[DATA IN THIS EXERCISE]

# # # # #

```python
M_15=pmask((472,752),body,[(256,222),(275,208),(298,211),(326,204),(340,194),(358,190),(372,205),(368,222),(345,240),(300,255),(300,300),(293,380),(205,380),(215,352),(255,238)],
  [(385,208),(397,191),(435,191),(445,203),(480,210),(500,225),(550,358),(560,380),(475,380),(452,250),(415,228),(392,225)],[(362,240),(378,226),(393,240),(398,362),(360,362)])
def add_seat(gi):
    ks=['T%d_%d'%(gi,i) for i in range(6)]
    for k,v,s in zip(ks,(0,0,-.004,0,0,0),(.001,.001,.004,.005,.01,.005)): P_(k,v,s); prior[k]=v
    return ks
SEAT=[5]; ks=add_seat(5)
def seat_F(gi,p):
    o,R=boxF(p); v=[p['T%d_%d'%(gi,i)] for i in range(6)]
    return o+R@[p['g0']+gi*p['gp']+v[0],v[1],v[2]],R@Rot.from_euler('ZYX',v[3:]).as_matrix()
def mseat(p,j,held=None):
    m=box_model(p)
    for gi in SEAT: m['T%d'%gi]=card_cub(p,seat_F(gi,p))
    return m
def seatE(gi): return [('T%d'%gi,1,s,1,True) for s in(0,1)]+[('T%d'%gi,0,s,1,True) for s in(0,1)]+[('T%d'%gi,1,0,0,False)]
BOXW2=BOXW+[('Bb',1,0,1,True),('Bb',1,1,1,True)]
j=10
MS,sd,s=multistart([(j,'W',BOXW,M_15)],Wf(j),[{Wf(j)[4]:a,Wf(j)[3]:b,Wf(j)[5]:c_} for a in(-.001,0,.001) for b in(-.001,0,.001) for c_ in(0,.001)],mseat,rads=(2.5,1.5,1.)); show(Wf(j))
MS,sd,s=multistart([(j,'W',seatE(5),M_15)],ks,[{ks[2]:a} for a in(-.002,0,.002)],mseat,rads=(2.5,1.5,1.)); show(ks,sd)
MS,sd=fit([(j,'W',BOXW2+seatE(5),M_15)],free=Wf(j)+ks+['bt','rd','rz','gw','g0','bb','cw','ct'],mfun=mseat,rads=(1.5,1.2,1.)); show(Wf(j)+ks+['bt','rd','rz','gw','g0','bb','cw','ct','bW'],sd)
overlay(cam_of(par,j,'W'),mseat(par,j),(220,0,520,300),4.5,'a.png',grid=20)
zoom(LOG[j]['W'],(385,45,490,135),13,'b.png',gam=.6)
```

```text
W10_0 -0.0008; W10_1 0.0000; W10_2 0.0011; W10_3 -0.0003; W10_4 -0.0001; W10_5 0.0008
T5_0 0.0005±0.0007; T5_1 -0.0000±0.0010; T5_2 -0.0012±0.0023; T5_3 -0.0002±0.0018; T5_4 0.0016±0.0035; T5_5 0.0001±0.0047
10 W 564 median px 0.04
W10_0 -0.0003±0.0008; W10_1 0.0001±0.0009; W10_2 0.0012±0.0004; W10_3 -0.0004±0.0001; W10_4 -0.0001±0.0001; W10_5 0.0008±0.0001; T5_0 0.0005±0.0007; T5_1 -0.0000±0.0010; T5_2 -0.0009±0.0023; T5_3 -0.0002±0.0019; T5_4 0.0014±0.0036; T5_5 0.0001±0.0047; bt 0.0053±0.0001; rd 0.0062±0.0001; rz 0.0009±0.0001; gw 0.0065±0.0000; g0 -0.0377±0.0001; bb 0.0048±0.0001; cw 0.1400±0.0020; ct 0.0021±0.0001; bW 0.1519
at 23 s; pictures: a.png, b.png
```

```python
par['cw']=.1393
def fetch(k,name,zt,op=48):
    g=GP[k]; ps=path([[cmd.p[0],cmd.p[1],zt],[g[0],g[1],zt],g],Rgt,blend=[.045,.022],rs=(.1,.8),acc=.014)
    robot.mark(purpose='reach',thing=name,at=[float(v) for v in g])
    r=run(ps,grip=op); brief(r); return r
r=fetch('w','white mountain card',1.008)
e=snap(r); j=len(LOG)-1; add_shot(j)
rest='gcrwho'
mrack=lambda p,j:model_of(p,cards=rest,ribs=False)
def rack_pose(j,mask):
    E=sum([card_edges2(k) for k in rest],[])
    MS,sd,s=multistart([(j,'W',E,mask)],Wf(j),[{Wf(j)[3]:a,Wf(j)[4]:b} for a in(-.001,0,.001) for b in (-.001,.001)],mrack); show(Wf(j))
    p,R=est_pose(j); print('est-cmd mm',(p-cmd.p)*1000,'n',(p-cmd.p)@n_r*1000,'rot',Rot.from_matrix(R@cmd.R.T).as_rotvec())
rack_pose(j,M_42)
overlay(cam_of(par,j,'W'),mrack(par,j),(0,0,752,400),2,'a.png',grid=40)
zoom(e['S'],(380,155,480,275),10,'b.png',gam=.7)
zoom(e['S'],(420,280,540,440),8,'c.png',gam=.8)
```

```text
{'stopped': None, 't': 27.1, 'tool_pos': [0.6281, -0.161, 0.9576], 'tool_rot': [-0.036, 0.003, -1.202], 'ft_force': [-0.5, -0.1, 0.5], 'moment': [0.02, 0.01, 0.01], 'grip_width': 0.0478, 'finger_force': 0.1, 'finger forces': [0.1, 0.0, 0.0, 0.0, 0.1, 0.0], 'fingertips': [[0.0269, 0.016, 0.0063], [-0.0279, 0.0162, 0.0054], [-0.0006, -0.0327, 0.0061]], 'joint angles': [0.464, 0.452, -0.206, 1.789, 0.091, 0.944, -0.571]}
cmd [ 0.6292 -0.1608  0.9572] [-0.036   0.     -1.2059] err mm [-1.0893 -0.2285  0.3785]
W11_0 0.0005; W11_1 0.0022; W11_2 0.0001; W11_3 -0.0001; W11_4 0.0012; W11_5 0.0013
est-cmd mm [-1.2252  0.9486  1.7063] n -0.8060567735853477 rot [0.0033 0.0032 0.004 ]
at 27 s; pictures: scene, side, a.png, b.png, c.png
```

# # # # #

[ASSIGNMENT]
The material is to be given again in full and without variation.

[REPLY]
```python
M_15=pmask((472,752),body,[(256,222),(275,208),(298,211),(326,204),(340,194),(358,190),(372,205),(368,222),(345,240),(300,255),(300,300),(293,380),(205,380),(215,352),(255,238)],
  [(385,208),(397,191),(435,191),(445,203),(480,210),(500,225),(550,358),(560,380),(475,380),(452,250),(415,228),(392,225)],[(362,240),(378,226),(393,240),(398,362),(360,362)])
def add_seat(gi):
    ks=['T%d_%d'%(gi,i) for i in range(6)]
    for k,v,s in zip(ks,(0,0,-.004,0,0,0),(.001,.001,.004,.005,.01,.005)): P_(k,v,s); prior[k]=v
    return ks
SEAT=[5]; ks=add_seat(5)
def seat_F(gi,p):
    o,R=boxF(p); v=[p['T%d_%d'%(gi,i)] for i in range(6)]
    return o+R@[p['g0']+gi*p['gp']+v[0],v[1],v[2]],R@Rot.from_euler('ZYX',v[3:]).as_matrix()
def mseat(p,j,held=None):
    m=box_model(p)
    for gi in SEAT: m['T%d'%gi]=card_cub(p,seat_F(gi,p))
    return m
def seatE(gi): return [('T%d'%gi,1,s,1,True) for s in(0,1)]+[('T%d'%gi,0,s,1,True) for s in(0,1)]+[('T%d'%gi,1,0,0,False)]
BOXW2=BOXW+[('Bb',1,0,1,True),('Bb',1,1,1,True)]
j=10
MS,sd,s=multistart([(j,'W',BOXW,M_15)],Wf(j),[{Wf(j)[4]:a,Wf(j)[3]:b,Wf(j)[5]:c_} for a in(-.001,0,.001) for b in(-.001,0,.001) for c_ in(0,.001)],mseat,rads=(2.5,1.5,1.)); show(Wf(j))
MS,sd,s=multistart([(j,'W',seatE(5),M_15)],ks,[{ks[2]:a} for a in(-.002,0,.002)],mseat,rads=(2.5,1.5,1.)); show(ks,sd)
MS,sd=fit([(j,'W',BOXW2+seatE(5),M_15)],free=Wf(j)+ks+['bt','rd','rz','gw','g0','bb','cw','ct'],mfun=mseat,rads=(1.5,1.2,1.)); show(Wf(j)+ks+['bt','rd','rz','gw','g0','bb','cw','ct','bW'],sd)
overlay(cam_of(par,j,'W'),mseat(par,j),(220,0,520,300),4.5,'a.png',grid=20)
zoom(LOG[j]['W'],(385,45,490,135),13,'b.png',gam=.6)
```

```text
W10_0 -0.0008; W10_1 0.0000; W10_2 0.0011; W10_3 -0.0003; W10_4 -0.0001; W10_5 0.0008
T5_0 0.0005±0.0007; T5_1 -0.0000±0.0010; T5_2 -0.0012±0.0023; T5_3 -0.0002±0.0018; T5_4 0.0016±0.0035; T5_5 0.0001±0.0047
10 W 564 median px 0.04
W10_0 -0.0003±0.0008; W10_1 0.0001±0.0009; W10_2 0.0012±0.0004; W10_3 -0.0004±0.0001; W10_4 -0.0001±0.0001; W10_5 0.0008±0.0001; T5_0 0.0005±0.0007; T5_1 -0.0000±0.0010; T5_2 -0.0009±0.0023; T5_3 -0.0002±0.0019; T5_4 0.0014±0.0036; T5_5 0.0001±0.0047; bt 0.0053±0.0001; rd 0.0062±0.0001; rz 0.0009±0.0001; gw 0.0065±0.0000; g0 -0.0377±0.0001; bb 0.0048±0.0001; cw 0.1400±0.0020; ct 0.0021±0.0001; bW 0.1519
at 23 s; pictures: a.png, b.png
```

```python
par['cw']=.1393
def fetch(k,name,zt,op=48):
    g=GP[k]; ps=path([[cmd.p[0],cmd.p[1],zt],[g[0],g[1],zt],g],Rgt,blend=[.045,.022],rs=(.1,.8),acc=.014)
    robot.mark(purpose='reach',thing=name,at=[float(v) for v in g])
    r=run(ps,grip=op); brief(r); return r
r=fetch('w','white mountain card',1.008)
e=snap(r); j=len(LOG)-1; add_shot(j)
rest='gcrwho'
mrack=lambda p,j:model_of(p,cards=rest,ribs=False)
def rack_pose(j,mask):
    E=sum([card_edges2(k) for k in rest],[])
    MS,sd,s=multistart([(j,'W',E,mask)],Wf(j),[{Wf(j)[3]:a,Wf(j)[4]:b} for a in(-.001,0,.001) for b in (-.001,.001)],mrack); show(Wf(j))
    p,R=est_pose(j); print('est-cmd mm',(p-cmd.p)*1000,'n',(p-cmd.p)@n_r*1000,'rot',Rot.from_matrix(R@cmd.R.T).as_rotvec())
rack_pose(j,M_42)
overlay(cam_of(par,j,'W'),mrack(par,j),(0,0,752,400),2,'a.png',grid=40)
zoom(e['S'],(380,155,480,275),10,'b.png',gam=.7)
zoom(e['S'],(420,280,540,440),8,'c.png',gam=.8)
```

```text
{'stopped': None, 't': 27.1, 'tool_pos': [0.6281, -0.161, 0.9576], 'tool_rot': [-0.036, 0.003, -1.202], 'ft_force': [-0.5, -0.1, 0.5], 'moment': [0.02, 0.01, 0.01], 'grip_width': 0.0478, 'finger_force': 0.1, 'finger forces': [0.1, 0.0, 0.0, 0.0, 0.1, 0.0], 'fingertips': [[0.0269, 0.016, 0.0063], [-0.0279, 0.0162, 0.0054], [-0.0006, -0.0327, 0.0061]], 'joint angles': [0.464, 0.452, -0.206, 1.789, 0.091, 0.944, -0.571]}
cmd [ 0.6292 -0.1608  0.9572] [-0.036   0.     -1.2059] err mm [-1.0893 -0.2285  0.3785]
W11_0 0.0005; W11_1 0.0022; W11_2 0.0001; W11_3 -0.0001; W11_4 0.0012; W11_5 0.0013
est-cmd mm [-1.2252  0.9486  1.7063] n -0.8060567735853477 rot [0.0033 0.0032 0.004 ]
at 27 s; pictures: scene, side, a.png, b.png, c.png
```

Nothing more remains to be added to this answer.